Top Ad 728x90

vendredi 22 mai 2026

The people called him crazy and threw stones at him… until a general discovered that he was the hero that Mexico had presumed dead.


 


Can't you see, you crazy fool? Move over! The army is coming. Get out of the way!

The man, sitting by a trash can in a corner of the plaza, slowly raised his head. His hair was tangled, his beard long, his clothes torn, and his feet covered in dust. People knew him as “the flag maniac,” because every time he saw a patrol car, a soldier, or a ceremony in the plaza, he would stand at attention, raise his hand to his forehead, and shout in a broken voice:

—Mexico will not surrender!

The children laughed at him. Some adults chased him away from their businesses. Others, crueler, threw stones or fruit peels at him just to watch him run. No one knew his name. No one wondered where he came from. To everyone, he was just a lost man, another homeless person on the sweltering streets of San Miguel de la Sierra, a town in northern Mexico where the sun beat down like punishment on the sidewalks and indifference weighed more heavily than the heat.

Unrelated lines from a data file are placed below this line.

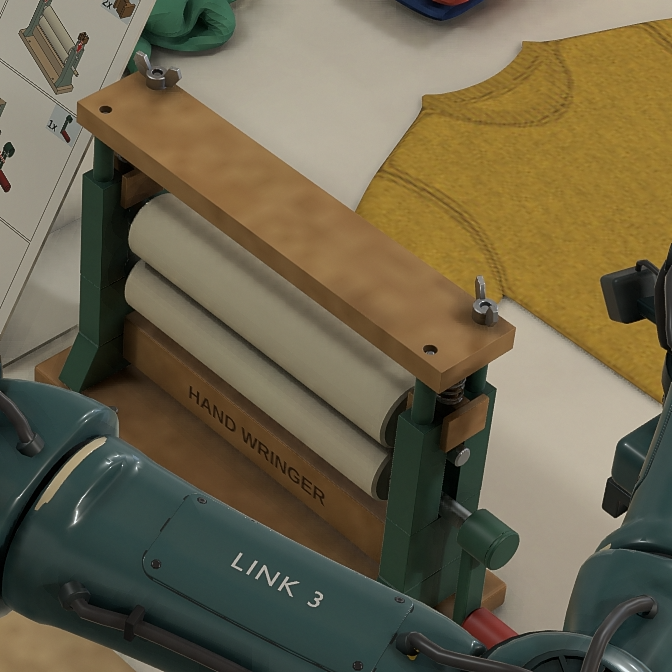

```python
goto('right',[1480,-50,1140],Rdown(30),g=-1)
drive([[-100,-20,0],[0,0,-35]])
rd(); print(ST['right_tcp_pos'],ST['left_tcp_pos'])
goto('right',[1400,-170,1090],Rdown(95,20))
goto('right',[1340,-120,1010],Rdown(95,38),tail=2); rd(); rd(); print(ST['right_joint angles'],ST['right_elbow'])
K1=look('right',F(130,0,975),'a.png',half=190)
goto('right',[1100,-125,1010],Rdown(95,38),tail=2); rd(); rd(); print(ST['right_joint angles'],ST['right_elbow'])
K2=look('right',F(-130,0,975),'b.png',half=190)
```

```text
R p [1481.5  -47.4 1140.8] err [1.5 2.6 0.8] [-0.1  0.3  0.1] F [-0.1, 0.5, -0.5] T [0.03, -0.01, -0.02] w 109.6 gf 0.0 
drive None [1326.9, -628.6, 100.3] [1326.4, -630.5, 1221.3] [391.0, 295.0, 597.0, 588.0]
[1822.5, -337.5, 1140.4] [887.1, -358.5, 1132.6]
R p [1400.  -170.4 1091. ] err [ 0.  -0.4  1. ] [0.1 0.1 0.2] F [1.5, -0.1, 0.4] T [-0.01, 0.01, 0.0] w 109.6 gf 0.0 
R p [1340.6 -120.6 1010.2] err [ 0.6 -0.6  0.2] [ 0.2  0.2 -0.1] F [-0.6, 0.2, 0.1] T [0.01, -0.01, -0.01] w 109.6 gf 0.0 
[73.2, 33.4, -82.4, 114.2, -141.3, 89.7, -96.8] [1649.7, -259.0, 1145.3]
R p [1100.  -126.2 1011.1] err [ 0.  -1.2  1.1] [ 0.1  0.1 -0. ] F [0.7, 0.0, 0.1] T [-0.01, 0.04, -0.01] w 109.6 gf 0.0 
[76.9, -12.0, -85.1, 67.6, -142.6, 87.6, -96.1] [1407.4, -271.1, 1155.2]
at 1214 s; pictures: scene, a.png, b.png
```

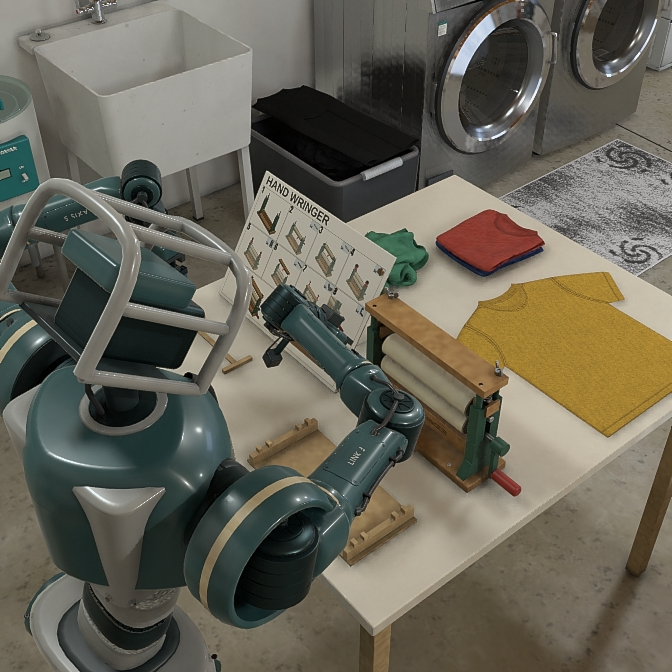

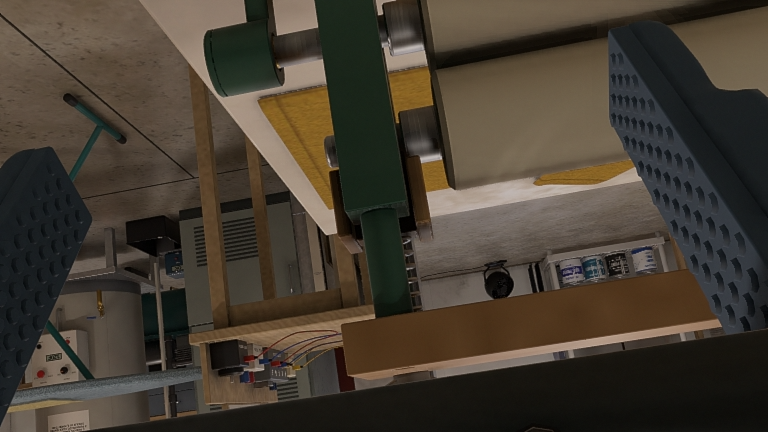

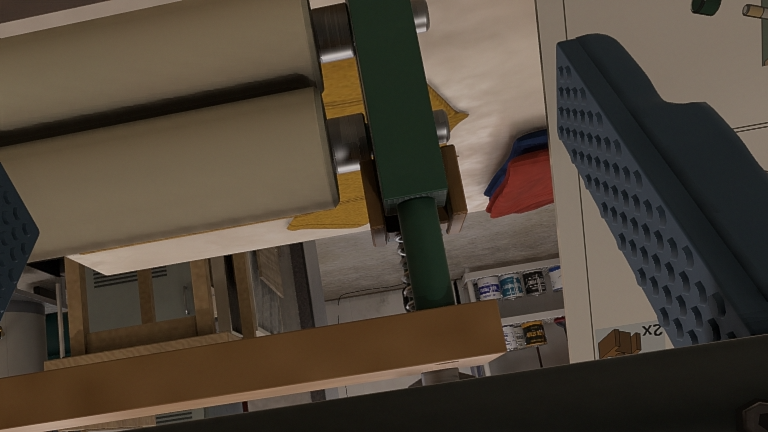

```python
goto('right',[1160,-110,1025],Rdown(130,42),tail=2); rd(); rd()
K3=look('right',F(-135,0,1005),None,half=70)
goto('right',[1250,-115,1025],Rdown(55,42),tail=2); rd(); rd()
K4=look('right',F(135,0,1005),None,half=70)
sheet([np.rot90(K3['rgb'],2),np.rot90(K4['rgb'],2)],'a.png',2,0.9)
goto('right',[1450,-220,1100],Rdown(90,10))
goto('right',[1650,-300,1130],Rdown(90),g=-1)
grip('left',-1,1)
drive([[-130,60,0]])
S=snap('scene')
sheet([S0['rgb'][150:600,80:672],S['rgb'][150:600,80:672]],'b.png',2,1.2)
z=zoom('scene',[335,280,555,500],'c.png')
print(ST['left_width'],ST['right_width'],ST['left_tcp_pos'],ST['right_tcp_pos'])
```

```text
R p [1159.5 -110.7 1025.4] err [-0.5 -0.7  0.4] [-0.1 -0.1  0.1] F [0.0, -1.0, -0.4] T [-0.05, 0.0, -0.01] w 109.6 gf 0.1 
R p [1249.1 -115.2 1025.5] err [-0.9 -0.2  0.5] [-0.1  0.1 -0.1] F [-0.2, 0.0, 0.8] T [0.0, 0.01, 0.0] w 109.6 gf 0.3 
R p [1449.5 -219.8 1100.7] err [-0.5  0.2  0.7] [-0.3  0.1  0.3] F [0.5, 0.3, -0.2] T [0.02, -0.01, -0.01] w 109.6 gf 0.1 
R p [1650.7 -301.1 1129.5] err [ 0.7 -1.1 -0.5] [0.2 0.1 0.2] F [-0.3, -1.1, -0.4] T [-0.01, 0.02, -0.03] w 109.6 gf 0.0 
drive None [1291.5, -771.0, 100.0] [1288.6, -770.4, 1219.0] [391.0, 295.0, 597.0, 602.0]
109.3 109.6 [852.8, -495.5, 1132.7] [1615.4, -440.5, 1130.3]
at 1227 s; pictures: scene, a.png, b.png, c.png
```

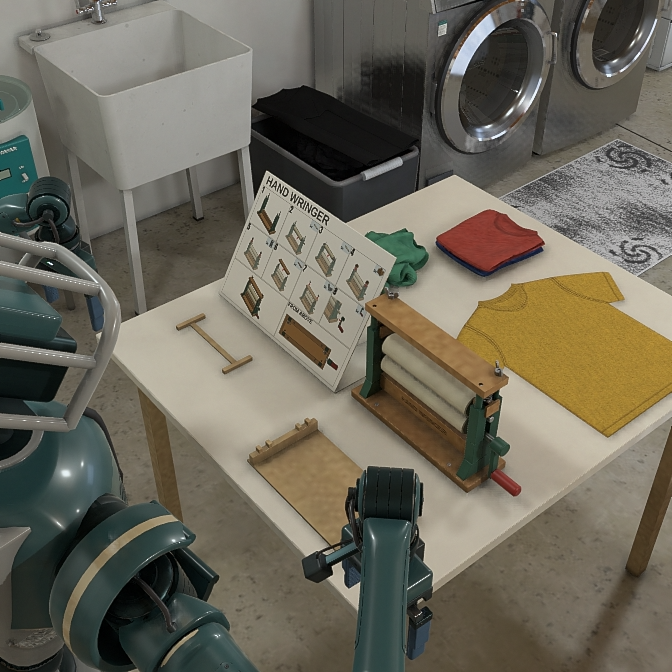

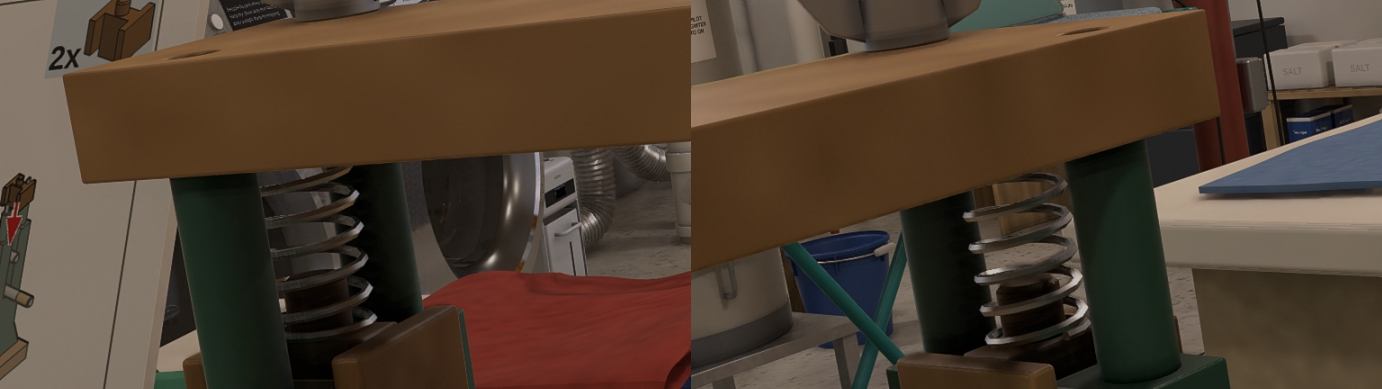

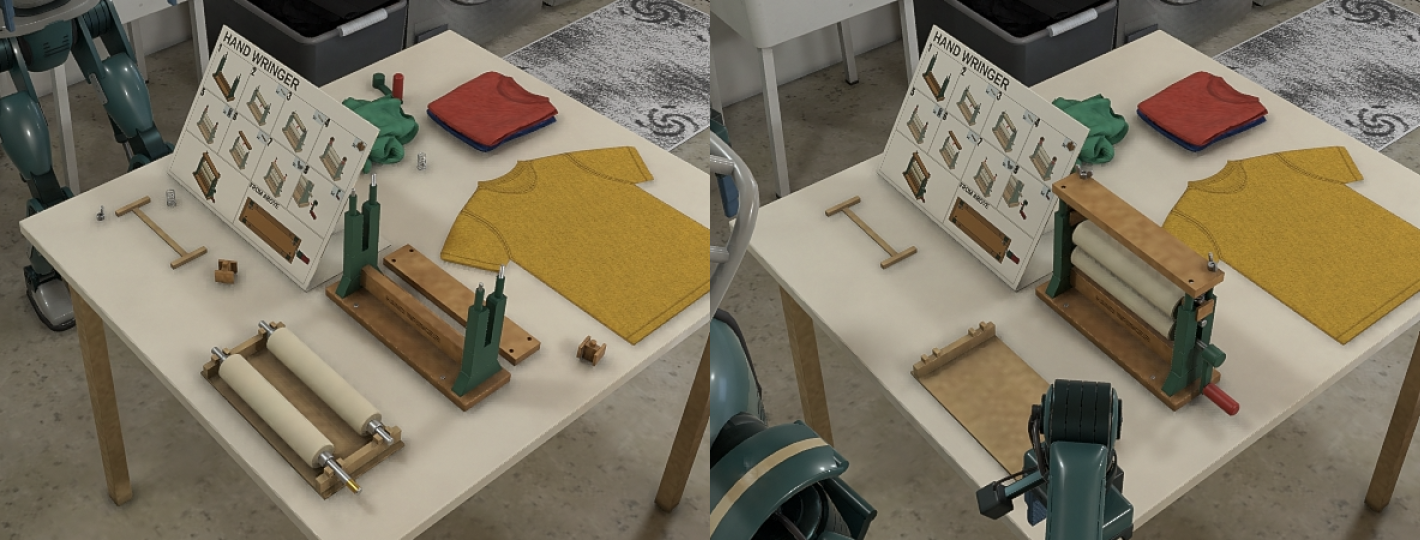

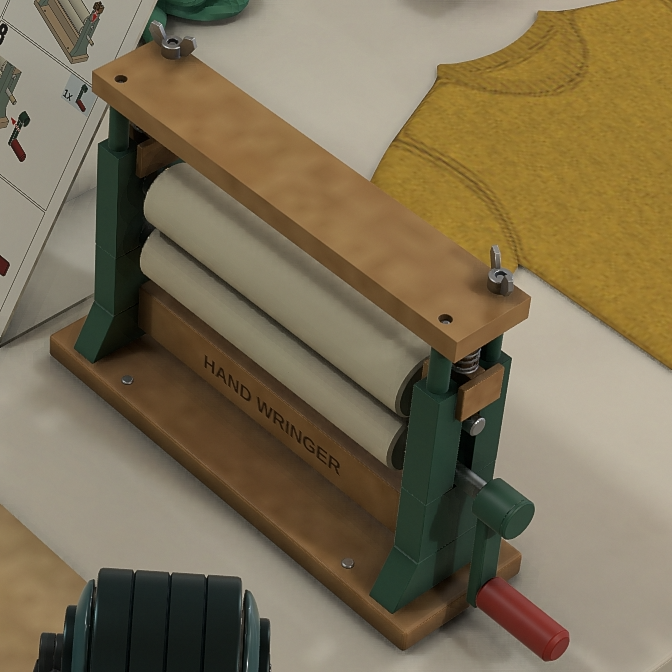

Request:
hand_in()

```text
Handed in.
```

That Tuesday in May, around two in the afternoon, the plaza was packed. Vendors of refreshing drinks called out their flavors from under faded umbrellas. Taxis honked their horns near the market. The air smelled of ripe mango, gasoline, sweat, and freshly made tortillas. On a corner, in front of the old town clock, Don Eusebio, the owner of a fruit stand, arranged his crates of bananas and oranges while watching the ragged man with displeasure.

The man had been staring at an overripe banana that had fallen to the ground for several minutes. He hadn't touched it yet. He regarded it as if he were weighing his right to eat it. Finally, hunger overcame his shame. He reached out.

"Hey!" shouted Don Eusebio, banging on the counter. "Don't you dare, you filthy wretch! Go scare people somewhere else!"

The man was startled, but not angry. He stood with difficulty, as if every bone in his body ached, and suddenly straightened his back. His heels came together. His chin lifted. His right hand rose to his forehead in a perfect military salute.

"At your command, General!" he said hoarsely. "The enemy will not cross the line. We will defend the position to the end!"

A group of boys sitting by the fountain burst out laughing.

"Look at him, the crazy little soldier has started again," said one.

Another picked up a small stone from the ground.

—Let's see if that wakes him up.

The stone flew and struck the man on the forehead. A trickle of blood ran down his eyebrow. People watched, some gestured with pity, but no one intervened. The man didn't wipe it off. He didn't lower his hand. He continued waving, motionless, his eyes fixed on an invisible point.

Then, something caught his attention.

On the clock post, someone had left a small plastic Mexican flag hanging since the previous year's Independence Day celebrations. It was torn, dirty, about to fall. The wind fluttered it sadly. The man ran toward it with an urgency no one understood. He climbed as best he could to the base of the post, reached it just before the string broke, and pressed it to his chest.

"The flag doesn't touch the ground," he murmured. "Never."

He wiped it with a piece of his shirt, kissed it, and carefully tucked it inside his torn jacket. Some laughed again. Others pulled out their cell phones to record him. For them, it was just another scene to laugh at, a strange sight to share. But a few kilometers away, a military convoy was approaching the town, and that afternoon fate was going to stop right in front of the man everyone called crazy.

The sirens began wailing from the main avenue. They weren't ambulances or ordinary police cars. They were escort motorcycles, military vehicles, and black SUVs moving slowly under the sun. That day, Major General Víctor Salazar Mendoza, a respected, tough man with decades of service and an unyielding reputation, was arriving at the regional headquarters. He had fought in dangerous operations, buried comrades, and learned not to shed a tear, not even at funerals.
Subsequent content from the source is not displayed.